Email: eisbell@ucmerced.edu
Lab website: https://www.idearesearch.org/

Dr. Elif Isbell is the director of the IDEA (Isbell Development, Experiences, and Achievement) Lab. Her research focuses on how children and adolescents control their attention and actions, especially in the face of distractions and behavioral choices that conflict with their goals. Her research group studies the neurodevelopment of these cognitive control skills, how these skills are supported in households and classrooms, and how these skills contribute to academic readiness and achievement.

 

 

 

Alexandra MainAlexandra Main

Email: amain@ucmerced.edu
Lab website: https://sites.ucmerced.edu/amainlab

Professor Alexandra Main received her PhD from UC Berkeley and completed her postdoctoral work at UC Merced.
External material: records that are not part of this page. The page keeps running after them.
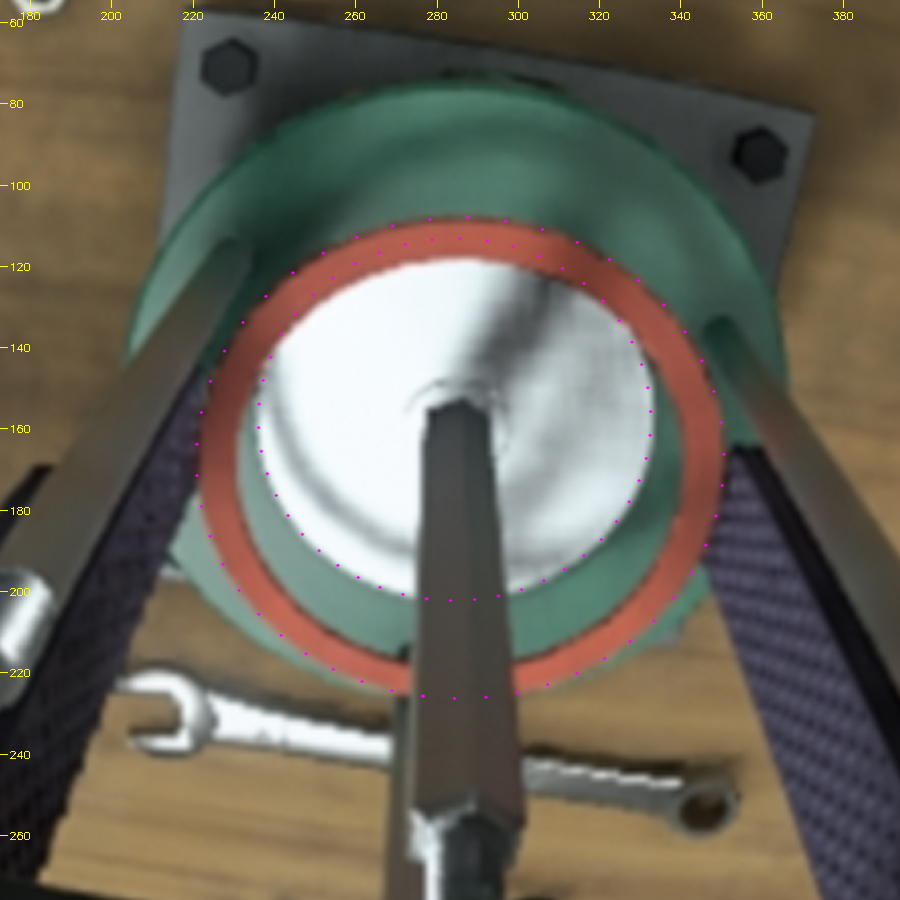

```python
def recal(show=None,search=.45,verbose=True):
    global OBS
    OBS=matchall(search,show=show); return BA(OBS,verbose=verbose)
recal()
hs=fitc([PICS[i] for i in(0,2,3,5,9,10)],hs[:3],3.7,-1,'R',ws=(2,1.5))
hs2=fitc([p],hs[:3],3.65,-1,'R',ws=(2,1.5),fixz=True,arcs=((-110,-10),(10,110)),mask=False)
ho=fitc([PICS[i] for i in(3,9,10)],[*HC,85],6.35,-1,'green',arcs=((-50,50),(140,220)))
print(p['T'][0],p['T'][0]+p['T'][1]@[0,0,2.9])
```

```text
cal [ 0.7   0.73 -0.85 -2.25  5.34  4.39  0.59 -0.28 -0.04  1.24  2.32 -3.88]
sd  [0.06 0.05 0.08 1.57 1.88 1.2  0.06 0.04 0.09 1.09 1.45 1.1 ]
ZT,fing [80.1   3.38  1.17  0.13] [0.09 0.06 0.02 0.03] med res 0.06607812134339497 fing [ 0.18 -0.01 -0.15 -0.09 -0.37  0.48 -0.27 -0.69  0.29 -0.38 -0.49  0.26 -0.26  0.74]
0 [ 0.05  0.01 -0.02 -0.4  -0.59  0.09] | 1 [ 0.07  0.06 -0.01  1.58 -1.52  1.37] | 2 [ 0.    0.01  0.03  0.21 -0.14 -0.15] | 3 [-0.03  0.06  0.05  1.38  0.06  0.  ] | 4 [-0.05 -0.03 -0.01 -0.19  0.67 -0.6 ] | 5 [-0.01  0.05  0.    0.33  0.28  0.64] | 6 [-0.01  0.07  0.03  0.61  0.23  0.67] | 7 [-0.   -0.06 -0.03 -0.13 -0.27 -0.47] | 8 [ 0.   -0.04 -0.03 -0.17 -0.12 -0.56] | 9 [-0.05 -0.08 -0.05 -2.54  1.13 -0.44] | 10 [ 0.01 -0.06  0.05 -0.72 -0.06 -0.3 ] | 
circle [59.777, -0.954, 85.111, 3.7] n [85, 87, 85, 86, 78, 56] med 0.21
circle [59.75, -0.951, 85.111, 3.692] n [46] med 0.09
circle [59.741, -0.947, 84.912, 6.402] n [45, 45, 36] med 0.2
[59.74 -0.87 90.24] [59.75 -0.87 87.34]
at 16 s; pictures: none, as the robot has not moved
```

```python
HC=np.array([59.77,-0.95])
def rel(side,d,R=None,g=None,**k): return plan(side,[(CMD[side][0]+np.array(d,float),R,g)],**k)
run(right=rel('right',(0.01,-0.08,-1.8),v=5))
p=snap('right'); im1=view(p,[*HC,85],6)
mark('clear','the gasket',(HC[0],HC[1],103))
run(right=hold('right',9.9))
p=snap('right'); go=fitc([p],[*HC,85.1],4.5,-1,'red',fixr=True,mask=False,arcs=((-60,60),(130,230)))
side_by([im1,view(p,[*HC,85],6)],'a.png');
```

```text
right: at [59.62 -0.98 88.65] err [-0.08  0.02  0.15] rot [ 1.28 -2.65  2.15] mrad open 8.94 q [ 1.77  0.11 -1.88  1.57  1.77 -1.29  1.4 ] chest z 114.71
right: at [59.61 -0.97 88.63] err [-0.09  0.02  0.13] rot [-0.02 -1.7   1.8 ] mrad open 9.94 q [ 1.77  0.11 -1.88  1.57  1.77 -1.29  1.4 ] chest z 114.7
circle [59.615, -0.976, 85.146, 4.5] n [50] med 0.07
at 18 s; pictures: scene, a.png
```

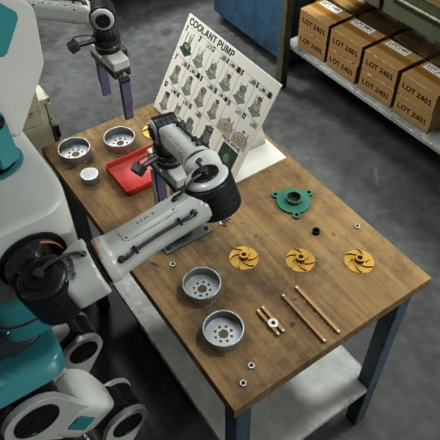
Her research focuses on social and emotional development of children and adolescents within the family context. Specifically, she is interested in the development of empathy and emotion regulation and how these processes are shaped by temperament, family, and culture. She is currently working on projects investigating communication of empathy between parents and adolescents, how cultural orientations influence family emotional communication, and the implications of these processes for psychological and physical health.

 

Rose Scott

Email: rscott@ucmerced.edu
Lab website: https://sites.ucmerced.edu/cecl

Professor Rose Scott received her PhD from the University of Illinois at Urbana-Champaign. Her research examines cognitive development and language learning in infants, toddlers, and preschoolers. Much of her work focuses on the development of children's social cognition. She has several ongoing projects that investigate children's understanding of other people's goals, thoughts, and feelings. In particular, she is interested in how children's environment, especially interactions with parents and siblings, influence this understanding. She is also interested in how children learn about and interact with social groups (i.e. race, ethnicity, gender) in their environment.

 

 

Eric Walle

Email: ewalle@ucmerced.edu
Lab website: https://idlab.ucmerced.edu

Professor Eric Walle received his PhD at the University of California, Berkeley. His research focuses on the development of social and emotional processes. Specifically, he seeks to understand how infants and children understand emotions and interact with their family members. His current research is looking into how young children’s growing cognitive development helps them to understand other people’s emotions, as well as how children may help family members who have recently immigrated understand American emotion norms. Additionally, he is studying how the onset of walking impacts infant social, cognitive, and language development.